LA Times reviews Last Light: How Six Great Artists Made Old Age a Time of Triumph by Richard Lacayo (S. & S.): “What ultimately makes this worth reading is the writing: Lacayo avoids the artspeak in favor of a tone that is erudite but personable.”

Briefly Noted

The Golden Poppy Awards are announced

The Association of American Publishers announces finalists and category winners for the Prose Awards

LitHub reports that Percival Everett has sold a retelling of Huckleberry Finn from Jim’s perspective, due out in March 2024. 

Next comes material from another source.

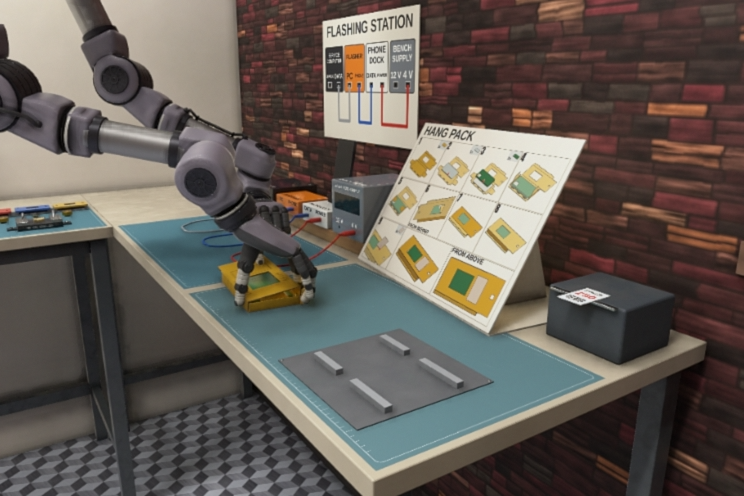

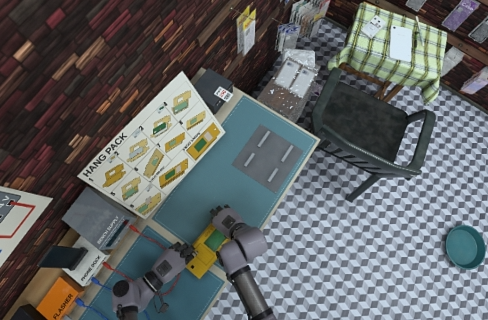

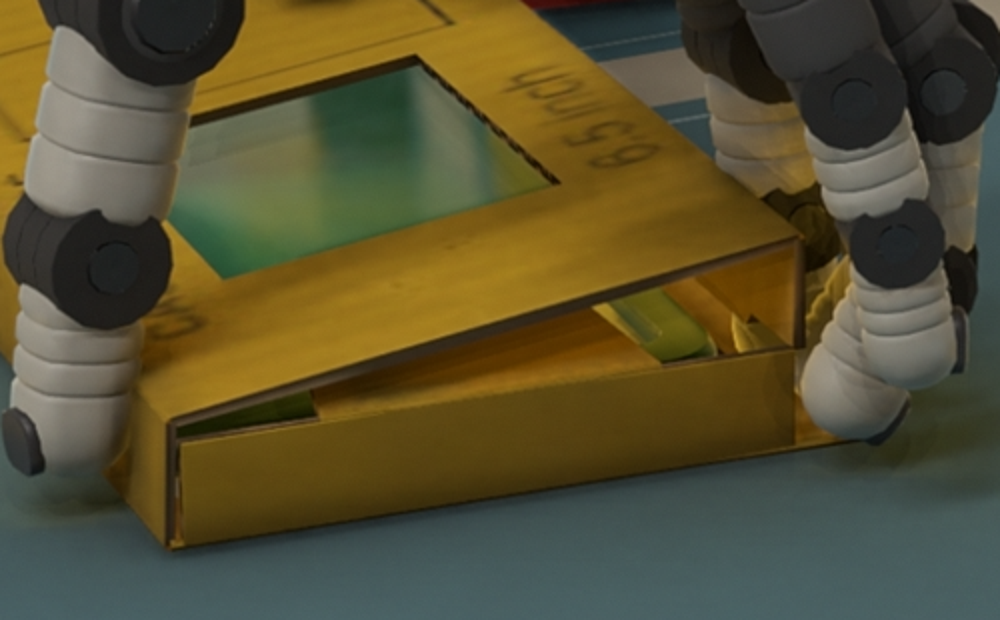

The Guardian has an interview with author Amy Bloom, whose In Love: A Memoir of Love and Loss comes out in paperback next week. 

LA Times talks to author John Perlin about the updated third edition of A Forest Journey: The Role of Trees in the Fate of Civilization (Patagonia), out this week. 

Time shares an excerpt of The Climate Book by Greta Thunberg (Penguin Pr.). 

NYT profiles Geetanjali Shree and how her International Booker Prize–winning book, Tomb of Sand, tr. by Daisy Rockwell (Penguin Pr.), changed India’s literary landscape.

Entertainment Weekly previews Ali Hazelwood’s forthcoming Love, Theoretically (Berkley), due out June 13, and shares an excerpt. 

Jojo Moyes, Someone Else’s Shoes (Pamela Dorman), answers NYT’s “By the Book” questionnaire

The New Yorker unearths a lost interview with Clarice Lispector

USA Today shares 5 books for the week

CrimeReads recommends 10 books this week

CBC previews 86 works of Canadian fiction to read in the first half of 2023.

The Millions writes: “Quentin Tarantino Writes Books Now.”

NYT recommends books for Valentine’s Day

Esquire has 10 romantic books for Valentine's Day

The Root's "It’s Lit” shares 15 Black romance books.

NPR writes about the love for romance books, even as sales in other genres have dipped

T&C has “The 23 Best Cookbooks by Great British Baking Show Contestants.”

“Solomon Perel, Jew Who Posed as a Hitler Youth to Survive, Dies at 97.” NYT has an obituary. 

Authors On Air

NPR’s Fresh Air Weekend highlights Thomas Mallon’s new book, Up With the Sun (Knopf; LJ starred review).

Poet Adam Falkner offers a “brief but spectacular take” on performing privilege and forgiveness, on PBS Canvas

Washington Post book critic Ron Charles discusses his favorite new books of 2023 on CBS Sunday Morning.

Jamie Oliver, One: Simple One-Pan Wonders (Flatiron), visits with Drew Barrymore.

Nicholas Sparks, Dreamland (Random), will be on The Kelly Clarkson Show.